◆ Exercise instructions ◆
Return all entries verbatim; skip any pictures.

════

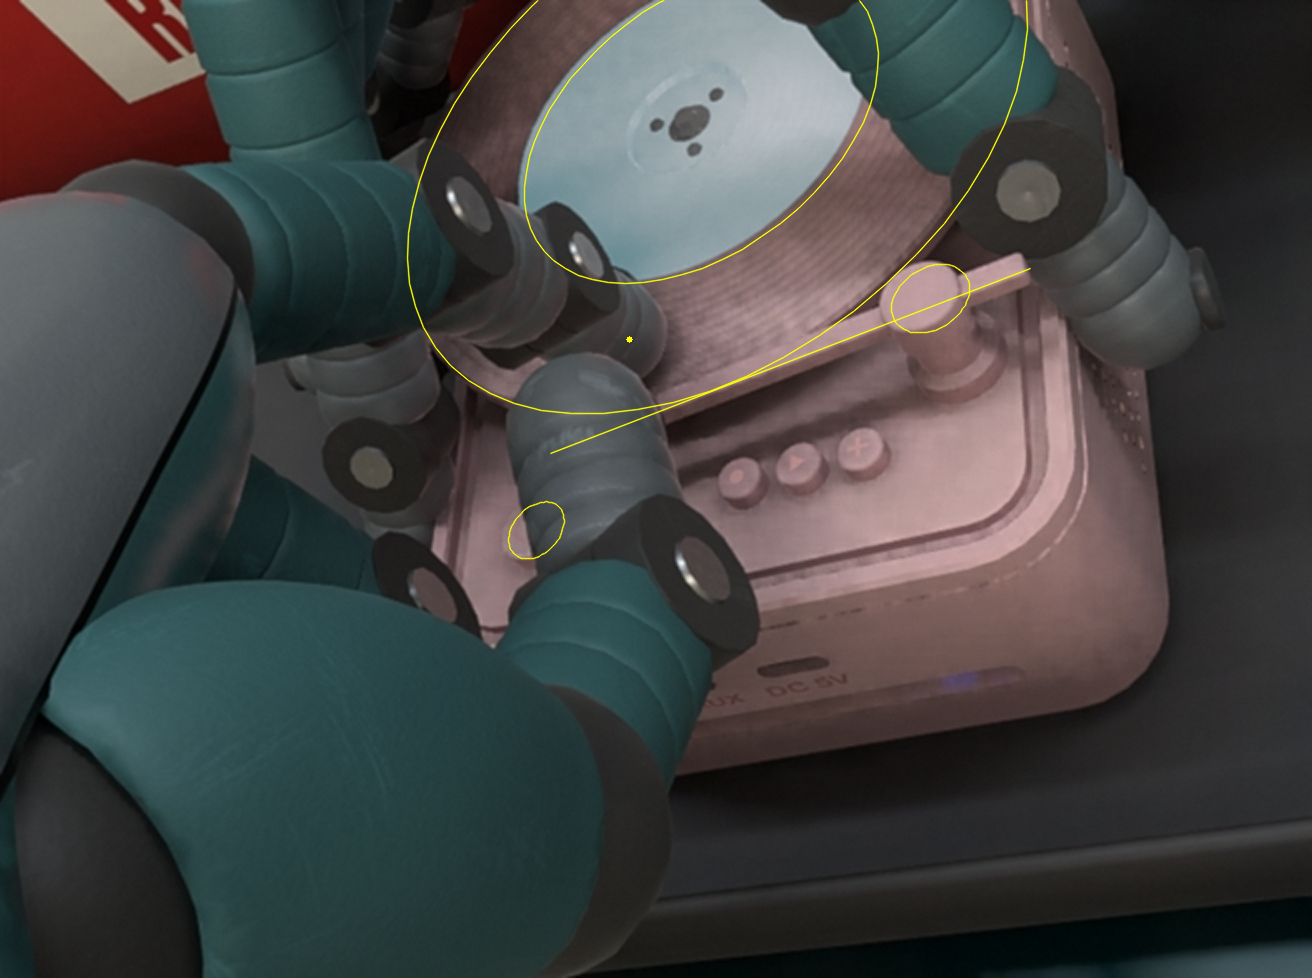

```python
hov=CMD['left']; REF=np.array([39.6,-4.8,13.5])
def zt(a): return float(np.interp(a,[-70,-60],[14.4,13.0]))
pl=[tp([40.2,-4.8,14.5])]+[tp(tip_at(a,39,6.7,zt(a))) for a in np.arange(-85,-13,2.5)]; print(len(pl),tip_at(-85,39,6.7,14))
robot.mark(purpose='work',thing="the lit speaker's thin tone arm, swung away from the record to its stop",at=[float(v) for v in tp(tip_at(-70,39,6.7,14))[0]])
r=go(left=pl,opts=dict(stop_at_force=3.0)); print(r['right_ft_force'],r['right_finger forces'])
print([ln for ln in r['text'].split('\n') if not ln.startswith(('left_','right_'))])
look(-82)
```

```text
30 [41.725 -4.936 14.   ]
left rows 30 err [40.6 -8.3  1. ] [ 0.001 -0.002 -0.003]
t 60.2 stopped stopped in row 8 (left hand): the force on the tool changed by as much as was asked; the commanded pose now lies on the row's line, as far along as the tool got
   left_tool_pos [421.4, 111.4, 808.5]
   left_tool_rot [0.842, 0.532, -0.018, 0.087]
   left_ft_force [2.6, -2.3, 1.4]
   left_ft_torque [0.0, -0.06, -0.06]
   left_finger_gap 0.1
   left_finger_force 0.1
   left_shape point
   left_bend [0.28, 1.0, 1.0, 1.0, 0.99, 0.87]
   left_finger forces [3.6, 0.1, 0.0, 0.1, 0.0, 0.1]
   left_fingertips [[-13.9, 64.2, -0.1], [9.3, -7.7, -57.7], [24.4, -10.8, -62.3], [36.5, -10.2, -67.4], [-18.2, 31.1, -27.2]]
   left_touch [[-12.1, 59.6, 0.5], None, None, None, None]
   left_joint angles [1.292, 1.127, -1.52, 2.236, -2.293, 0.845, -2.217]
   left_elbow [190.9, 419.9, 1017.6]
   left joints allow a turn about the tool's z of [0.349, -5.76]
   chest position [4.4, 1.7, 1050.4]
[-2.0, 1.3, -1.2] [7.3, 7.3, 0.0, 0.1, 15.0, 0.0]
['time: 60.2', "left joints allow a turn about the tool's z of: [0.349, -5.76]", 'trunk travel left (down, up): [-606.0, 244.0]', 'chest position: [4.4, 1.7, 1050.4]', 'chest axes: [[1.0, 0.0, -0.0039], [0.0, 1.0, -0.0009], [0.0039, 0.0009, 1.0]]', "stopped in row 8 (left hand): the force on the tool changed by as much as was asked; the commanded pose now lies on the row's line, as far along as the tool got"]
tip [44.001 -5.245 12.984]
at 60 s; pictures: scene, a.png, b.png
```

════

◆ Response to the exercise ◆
```python
hov=CMD['left']; REF=np.array([39.6,-4.8,13.5])
def zt(a): return float(np.interp(a,[-70,-60],[14.4,13.0]))
pl=[tp([40.2,-4.8,14.5])]+[tp(tip_at(a,39,6.7,zt(a))) for a in np.arange(-85,-13,2.5)]; print(len(pl),tip_at(-85,39,6.7,14))
robot.mark(purpose='work',thing="the lit speaker's thin tone arm, swung away from the record to its stop",at=[float(v) for v in tp(tip_at(-70,39,6.7,14))[0]])
r=go(left=pl,opts=dict(stop_at_force=3.0)); print(r['right_ft_force'],r['right_finger forces'])
print([ln for ln in r['text'].split('\n') if not ln.startswith(('left_','right_'))])
look(-82)
```

```text
30 [41.725 -4.936 14.   ]
left rows 30 err [40.6 -8.3  1. ] [ 0.001 -0.002 -0.003]
t 60.2 stopped stopped in row 8 (left hand): the force on the tool changed by as much as was asked; the commanded pose now lies on the row's line, as far along as the tool got
   left_tool_pos [421.4, 111.4, 808.5]
   left_tool_rot [0.842, 0.532, -0.018, 0.087]
   left_ft_force [2.6, -2.3, 1.4]
   left_ft_torque [0.0, -0.06, -0.06]
   left_finger_gap 0.1
   left_finger_force 0.1
   left_shape point
   left_bend [0.28, 1.0, 1.0, 1.0, 0.99, 0.87]
   left_finger forces [3.6, 0.1, 0.0, 0.1, 0.0, 0.1]
   left_fingertips [[-13.9, 64.2, -0.1], [9.3, -7.7, -57.7], [24.4, -10.8, -62.3], [36.5, -10.2, -67.4], [-18.2, 31.1, -27.2]]
   left_touch [[-12.1, 59.6, 0.5], None, None, None, None]
   left_joint angles [1.292, 1.127, -1.52, 2.236, -2.293, 0.845, -2.217]
   left_elbow [190.9, 419.9, 1017.6]
   left joints allow a turn about the tool's z of [0.349, -5.76]
   chest position [4.4, 1.7, 1050.4]
[-2.0, 1.3, -1.2] [7.3, 7.3, 0.0, 0.1, 15.0, 0.0]
['time: 60.2', "left joints allow a turn about the tool's z of: [0.349, -5.76]", 'trunk travel left (down, up): [-606.0, 244.0]', 'chest position: [4.4, 1.7, 1050.4]', 'chest axes: [[1.0, 0.0, -0.0039], [0.0, 1.0, -0.0009], [0.0039, 0.0009, 1.0]]', "stopped in row 8 (left hand): the force on the tool changed by as much as was asked; the commanded pose now lies on the row's line, as far along as the tool got"]
tip [44.001 -5.245 12.984]
at 60 s; pictures: scene, a.png, b.png
```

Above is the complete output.